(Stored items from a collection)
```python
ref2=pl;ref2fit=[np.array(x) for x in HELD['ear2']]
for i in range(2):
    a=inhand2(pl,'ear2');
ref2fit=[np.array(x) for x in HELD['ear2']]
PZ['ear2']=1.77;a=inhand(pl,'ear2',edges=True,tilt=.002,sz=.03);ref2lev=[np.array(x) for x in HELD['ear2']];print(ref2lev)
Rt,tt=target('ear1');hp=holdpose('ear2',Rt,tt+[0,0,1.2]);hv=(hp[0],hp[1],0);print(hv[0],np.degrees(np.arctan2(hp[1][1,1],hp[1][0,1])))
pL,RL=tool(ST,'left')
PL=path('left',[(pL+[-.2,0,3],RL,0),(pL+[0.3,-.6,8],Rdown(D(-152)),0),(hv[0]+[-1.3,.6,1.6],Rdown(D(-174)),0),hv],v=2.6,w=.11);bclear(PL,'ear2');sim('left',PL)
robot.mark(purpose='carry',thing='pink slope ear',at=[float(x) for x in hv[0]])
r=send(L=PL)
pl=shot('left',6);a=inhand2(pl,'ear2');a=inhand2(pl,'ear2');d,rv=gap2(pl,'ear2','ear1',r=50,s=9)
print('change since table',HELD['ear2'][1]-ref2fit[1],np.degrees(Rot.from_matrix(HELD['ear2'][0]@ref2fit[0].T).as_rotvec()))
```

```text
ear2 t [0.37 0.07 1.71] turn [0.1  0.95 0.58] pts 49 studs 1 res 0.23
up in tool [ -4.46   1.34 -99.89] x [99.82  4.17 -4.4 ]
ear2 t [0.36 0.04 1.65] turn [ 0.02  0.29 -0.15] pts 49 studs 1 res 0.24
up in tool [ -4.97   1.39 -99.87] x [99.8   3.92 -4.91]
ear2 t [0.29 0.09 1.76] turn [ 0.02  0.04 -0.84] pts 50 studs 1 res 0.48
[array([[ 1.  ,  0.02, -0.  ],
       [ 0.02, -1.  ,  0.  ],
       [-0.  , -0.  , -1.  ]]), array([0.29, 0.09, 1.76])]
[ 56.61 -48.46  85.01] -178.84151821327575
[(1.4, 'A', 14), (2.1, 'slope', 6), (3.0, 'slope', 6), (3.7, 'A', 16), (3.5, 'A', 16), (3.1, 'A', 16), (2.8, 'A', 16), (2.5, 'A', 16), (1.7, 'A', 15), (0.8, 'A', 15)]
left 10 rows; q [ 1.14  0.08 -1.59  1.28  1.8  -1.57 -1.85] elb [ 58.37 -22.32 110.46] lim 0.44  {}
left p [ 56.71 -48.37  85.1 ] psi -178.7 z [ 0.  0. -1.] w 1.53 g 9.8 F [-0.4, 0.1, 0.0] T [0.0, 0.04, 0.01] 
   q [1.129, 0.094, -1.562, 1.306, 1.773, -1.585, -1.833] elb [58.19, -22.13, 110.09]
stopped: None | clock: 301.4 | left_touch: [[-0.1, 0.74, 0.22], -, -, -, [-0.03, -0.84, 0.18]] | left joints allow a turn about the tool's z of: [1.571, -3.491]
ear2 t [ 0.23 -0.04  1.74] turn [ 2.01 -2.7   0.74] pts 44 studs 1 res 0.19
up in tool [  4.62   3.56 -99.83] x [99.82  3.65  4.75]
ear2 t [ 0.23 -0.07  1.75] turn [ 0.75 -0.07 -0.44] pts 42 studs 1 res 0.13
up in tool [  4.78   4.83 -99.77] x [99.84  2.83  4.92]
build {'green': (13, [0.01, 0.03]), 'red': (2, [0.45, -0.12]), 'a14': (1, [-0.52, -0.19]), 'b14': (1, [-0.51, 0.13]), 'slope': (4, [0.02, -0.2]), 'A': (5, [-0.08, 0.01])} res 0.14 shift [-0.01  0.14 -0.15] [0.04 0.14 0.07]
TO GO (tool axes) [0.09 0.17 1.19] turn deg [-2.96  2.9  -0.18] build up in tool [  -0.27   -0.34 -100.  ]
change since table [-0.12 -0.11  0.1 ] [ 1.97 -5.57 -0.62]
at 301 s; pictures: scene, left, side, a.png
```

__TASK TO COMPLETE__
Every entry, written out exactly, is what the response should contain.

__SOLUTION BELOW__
```python
ref2=pl;ref2fit=[np.array(x) for x in HELD['ear2']]
for i in range(2):
    a=inhand2(pl,'ear2');
ref2fit=[np.array(x) for x in HELD['ear2']]
PZ['ear2']=1.77;a=inhand(pl,'ear2',edges=True,tilt=.002,sz=.03);ref2lev=[np.array(x) for x in HELD['ear2']];print(ref2lev)
Rt,tt=target('ear1');hp=holdpose('ear2',Rt,tt+[0,0,1.2]);hv=(hp[0],hp[1],0);print(hv[0],np.degrees(np.arctan2(hp[1][1,1],hp[1][0,1])))
pL,RL=tool(ST,'left')
PL=path('left',[(pL+[-.2,0,3],RL,0),(pL+[0.3,-.6,8],Rdown(D(-152)),0),(hv[0]+[-1.3,.6,1.6],Rdown(D(-174)),0),hv],v=2.6,w=.11);bclear(PL,'ear2');sim('left',PL)
robot.mark(purpose='carry',thing='pink slope ear',at=[float(x) for x in hv[0]])
r=send(L=PL)
pl=shot('left',6);a=inhand2(pl,'ear2');a=inhand2(pl,'ear2');d,rv=gap2(pl,'ear2','ear1',r=50,s=9)
print('change since table',HELD['ear2'][1]-ref2fit[1],np.degrees(Rot.from_matrix(HELD['ear2'][0]@ref2fit[0].T).as_rotvec()))
```

```text
ear2 t [0.37 0.07 1.71] turn [0.1  0.95 0.58] pts 49 studs 1 res 0.23
up in tool [ -4.46   1.34 -99.89] x [99.82  4.17 -4.4 ]
ear2 t [0.36 0.04 1.65] turn [ 0.02  0.29 -0.15] pts 49 studs 1 res 0.24
up in tool [ -4.97   1.39 -99.87] x [99.8   3.92 -4.91]
ear2 t [0.29 0.09 1.76] turn [ 0.02  0.04 -0.84] pts 50 studs 1 res 0.48
[array([[ 1.  ,  0.02, -0.  ],
       [ 0.02, -1.  ,  0.  ],
       [-0.  , -0.  , -1.  ]]), array([0.29, 0.09, 1.76])]
[ 56.61 -48.46  85.01] -178.84151821327575
[(1.4, 'A', 14), (2.1, 'slope', 6), (3.0, 'slope', 6), (3.7, 'A', 16), (3.5, 'A', 16), (3.1, 'A', 16), (2.8, 'A', 16), (2.5, 'A', 16), (1.7, 'A', 15), (0.8, 'A', 15)]
left 10 rows; q [ 1.14  0.08 -1.59  1.28  1.8  -1.57 -1.85] elb [ 58.37 -22.32 110.46] lim 0.44  {}
left p [ 56.71 -48.37  85.1 ] psi -178.7 z [ 0.  0. -1.] w 1.53 g 9.8 F [-0.4, 0.1, 0.0] T [0.0, 0.04, 0.01] 
   q [1.129, 0.094, -1.562, 1.306, 1.773, -1.585, -1.833] elb [58.19, -22.13, 110.09]
stopped: None | clock: 301.4 | left_touch: [[-0.1, 0.74, 0.22], -, -, -, [-0.03, -0.84, 0.18]] | left joints allow a turn about the tool's z of: [1.571, -3.491]
ear2 t [ 0.23 -0.04  1.74] turn [ 2.01 -2.7   0.74] pts 44 studs 1 res 0.19
up in tool [  4.62   3.56 -99.83] x [99.82  3.65  4.75]
ear2 t [ 0.23 -0.07  1.75] turn [ 0.75 -0.07 -0.44] pts 42 studs 1 res 0.13
up in tool [  4.78   4.83 -99.77] x [99.84  2.83  4.92]
build {'green': (13, [0.01, 0.03]), 'red': (2, [0.45, -0.12]), 'a14': (1, [-0.52, -0.19]), 'b14': (1, [-0.51, 0.13]), 'slope': (4, [0.02, -0.2]), 'A': (5, [-0.08, 0.01])} res 0.14 shift [-0.01  0.14 -0.15] [0.04 0.14 0.07]
TO GO (tool axes) [0.09 0.17 1.19] turn deg [-2.96  2.9  -0.18] build up in tool [  -0.27   -0.34 -100.  ]
change since table [-0.12 -0.11  0.1 ] [ 1.97 -5.57 -0.62]
at 301 s; pictures: scene, left, side, a.png
```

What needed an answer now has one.